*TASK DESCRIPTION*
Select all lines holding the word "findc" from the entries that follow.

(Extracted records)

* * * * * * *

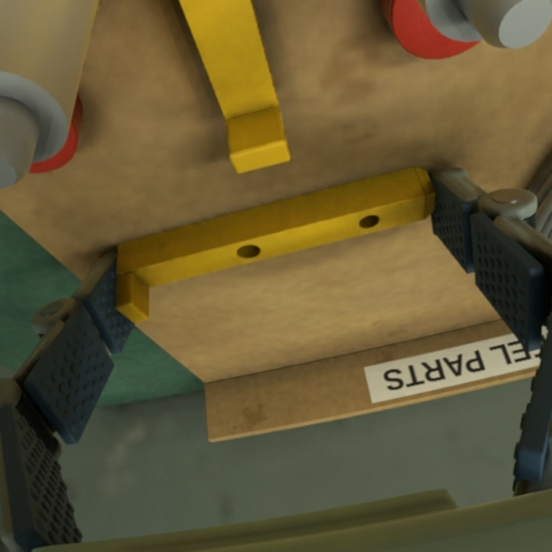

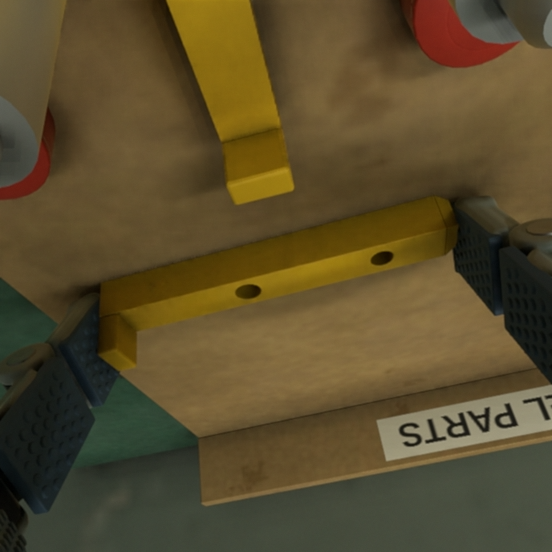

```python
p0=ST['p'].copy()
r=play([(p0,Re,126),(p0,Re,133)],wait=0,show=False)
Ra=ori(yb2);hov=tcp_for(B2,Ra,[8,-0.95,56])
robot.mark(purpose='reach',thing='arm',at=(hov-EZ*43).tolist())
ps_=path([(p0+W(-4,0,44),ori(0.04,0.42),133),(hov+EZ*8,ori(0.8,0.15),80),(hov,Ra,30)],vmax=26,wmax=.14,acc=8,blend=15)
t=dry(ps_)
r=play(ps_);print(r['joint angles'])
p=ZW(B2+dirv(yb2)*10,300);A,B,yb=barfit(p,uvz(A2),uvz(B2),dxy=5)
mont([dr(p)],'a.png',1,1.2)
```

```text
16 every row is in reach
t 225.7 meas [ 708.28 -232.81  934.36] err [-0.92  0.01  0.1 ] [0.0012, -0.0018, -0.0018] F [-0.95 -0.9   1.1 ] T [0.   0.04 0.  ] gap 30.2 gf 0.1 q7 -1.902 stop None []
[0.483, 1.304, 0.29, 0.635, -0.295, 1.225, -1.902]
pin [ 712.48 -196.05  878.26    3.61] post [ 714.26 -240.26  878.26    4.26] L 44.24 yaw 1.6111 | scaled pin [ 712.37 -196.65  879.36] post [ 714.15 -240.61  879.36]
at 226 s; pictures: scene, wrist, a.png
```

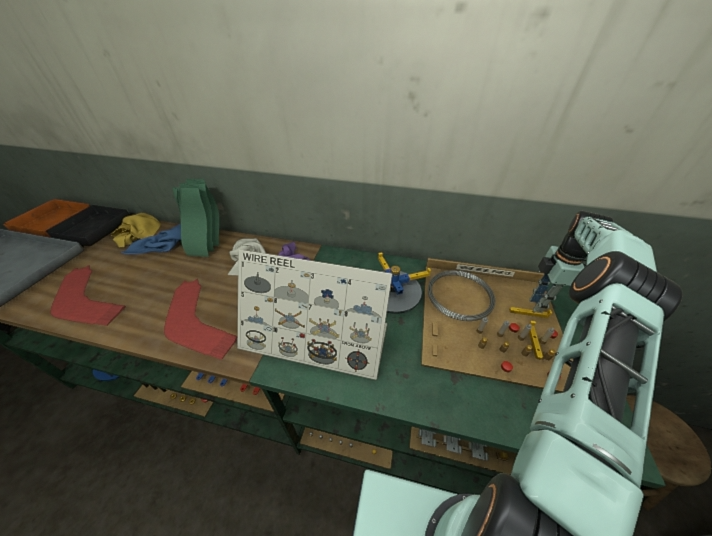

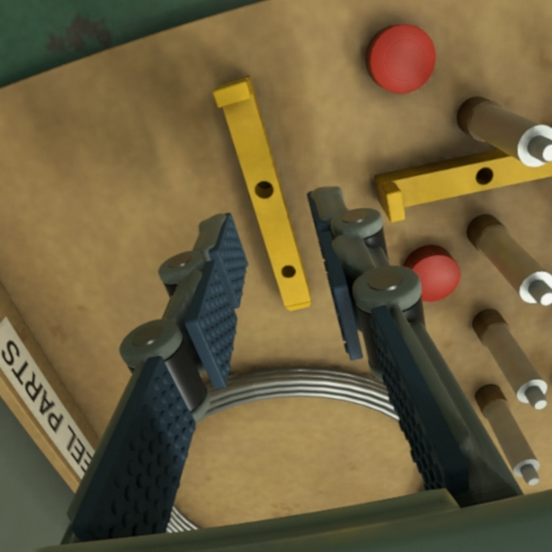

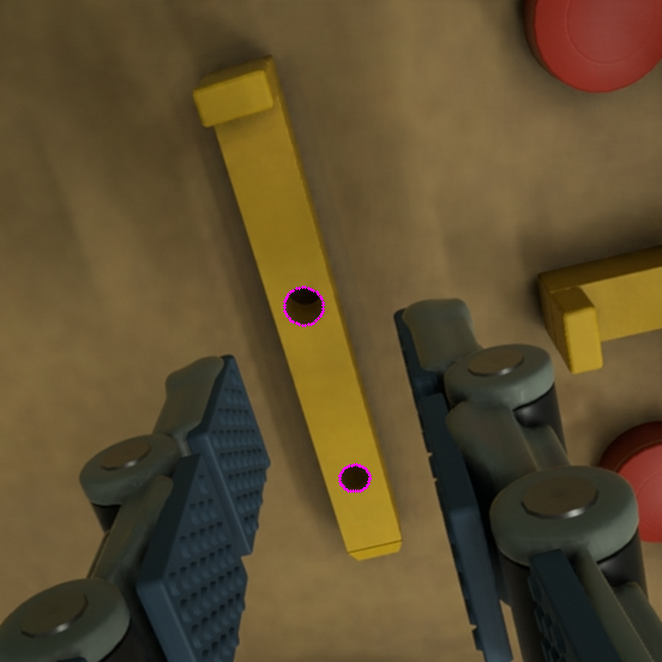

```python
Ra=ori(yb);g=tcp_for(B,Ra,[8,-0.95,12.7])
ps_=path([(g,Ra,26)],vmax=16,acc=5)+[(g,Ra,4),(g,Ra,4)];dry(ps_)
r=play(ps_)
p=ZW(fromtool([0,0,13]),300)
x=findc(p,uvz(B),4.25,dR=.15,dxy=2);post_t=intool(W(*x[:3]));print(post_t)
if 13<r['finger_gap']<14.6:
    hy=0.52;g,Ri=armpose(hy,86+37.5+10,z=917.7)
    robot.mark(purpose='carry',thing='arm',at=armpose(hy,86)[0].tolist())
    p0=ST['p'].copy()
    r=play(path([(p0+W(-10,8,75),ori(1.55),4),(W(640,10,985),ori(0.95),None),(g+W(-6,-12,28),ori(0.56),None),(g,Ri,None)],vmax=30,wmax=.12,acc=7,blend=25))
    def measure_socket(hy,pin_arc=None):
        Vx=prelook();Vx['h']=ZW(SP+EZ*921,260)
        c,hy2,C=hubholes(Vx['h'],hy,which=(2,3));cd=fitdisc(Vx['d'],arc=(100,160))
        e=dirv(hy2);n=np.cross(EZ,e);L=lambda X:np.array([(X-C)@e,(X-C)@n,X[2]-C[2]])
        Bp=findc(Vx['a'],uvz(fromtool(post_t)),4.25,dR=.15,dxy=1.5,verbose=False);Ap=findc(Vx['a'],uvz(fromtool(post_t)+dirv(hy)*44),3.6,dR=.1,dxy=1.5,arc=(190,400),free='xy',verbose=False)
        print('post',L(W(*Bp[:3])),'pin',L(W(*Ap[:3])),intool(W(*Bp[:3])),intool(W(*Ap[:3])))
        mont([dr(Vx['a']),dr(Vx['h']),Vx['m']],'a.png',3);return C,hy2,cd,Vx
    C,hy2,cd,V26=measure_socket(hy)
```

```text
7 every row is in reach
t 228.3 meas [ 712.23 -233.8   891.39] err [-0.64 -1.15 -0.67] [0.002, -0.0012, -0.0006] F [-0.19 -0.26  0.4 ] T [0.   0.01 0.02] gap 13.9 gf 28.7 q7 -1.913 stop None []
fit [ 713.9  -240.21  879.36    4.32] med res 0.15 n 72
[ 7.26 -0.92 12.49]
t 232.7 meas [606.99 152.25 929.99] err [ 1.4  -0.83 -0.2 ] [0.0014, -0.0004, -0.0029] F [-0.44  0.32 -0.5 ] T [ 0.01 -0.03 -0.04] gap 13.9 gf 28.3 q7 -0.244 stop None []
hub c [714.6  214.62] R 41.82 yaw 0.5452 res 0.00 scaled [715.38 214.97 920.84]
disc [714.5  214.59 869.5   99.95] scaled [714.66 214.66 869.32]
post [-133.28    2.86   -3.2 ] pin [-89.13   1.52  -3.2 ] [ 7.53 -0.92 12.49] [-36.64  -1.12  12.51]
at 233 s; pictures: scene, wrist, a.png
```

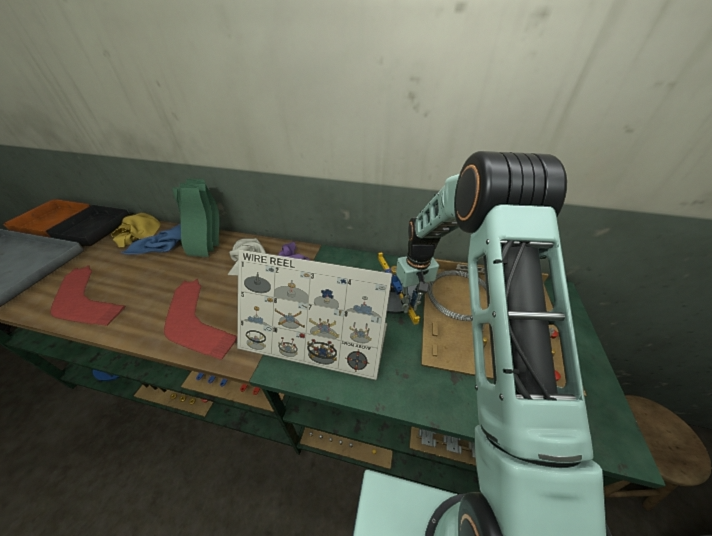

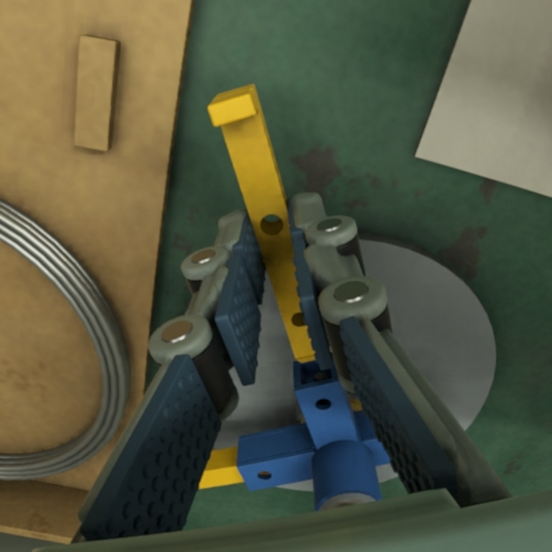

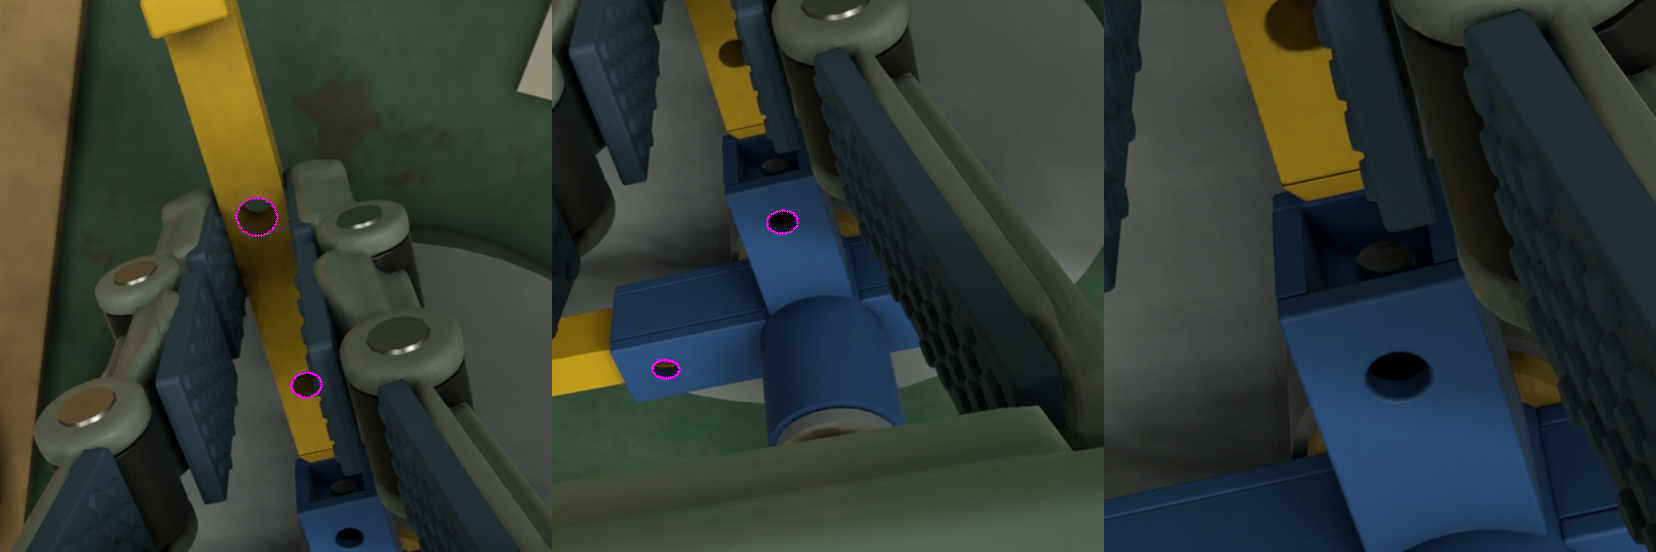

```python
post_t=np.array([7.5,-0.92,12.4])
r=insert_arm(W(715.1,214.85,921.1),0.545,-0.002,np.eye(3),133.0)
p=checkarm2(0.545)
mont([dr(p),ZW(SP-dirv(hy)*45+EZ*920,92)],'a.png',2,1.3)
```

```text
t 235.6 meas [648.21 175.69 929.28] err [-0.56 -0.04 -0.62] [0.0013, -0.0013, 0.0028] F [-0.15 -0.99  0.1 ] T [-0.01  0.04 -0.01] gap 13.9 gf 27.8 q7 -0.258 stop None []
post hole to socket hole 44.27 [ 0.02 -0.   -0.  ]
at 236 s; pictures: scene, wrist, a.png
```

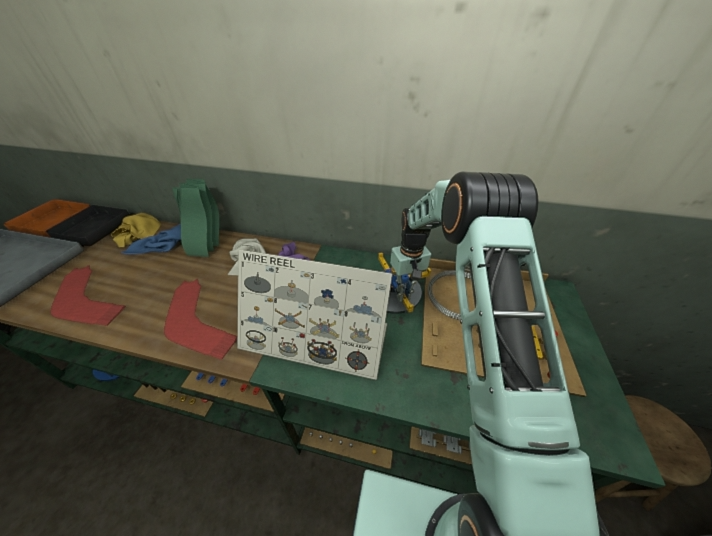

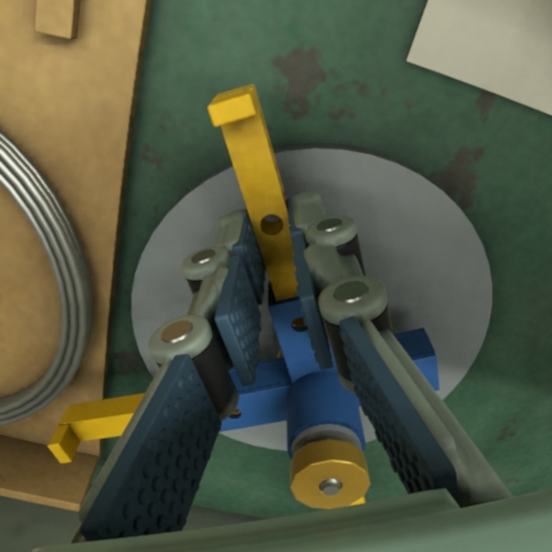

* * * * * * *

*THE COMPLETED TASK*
x=findc(p,uvz(B),4.25,dR=.15,dxy=2);post_t=intool(W(*x[:3]));print(post_t)
        Bp=findc(Vx['a'],uvz(fromtool(post_t)),4.25,dR=.15,dxy=1.5,verbose=False);Ap=findc(Vx['a'],uvz(fromtool(post_t)+dirv(hy)*44),3.6,dR=.1,dxy=1.5,arc=(190,400),free='xy',verbose=False)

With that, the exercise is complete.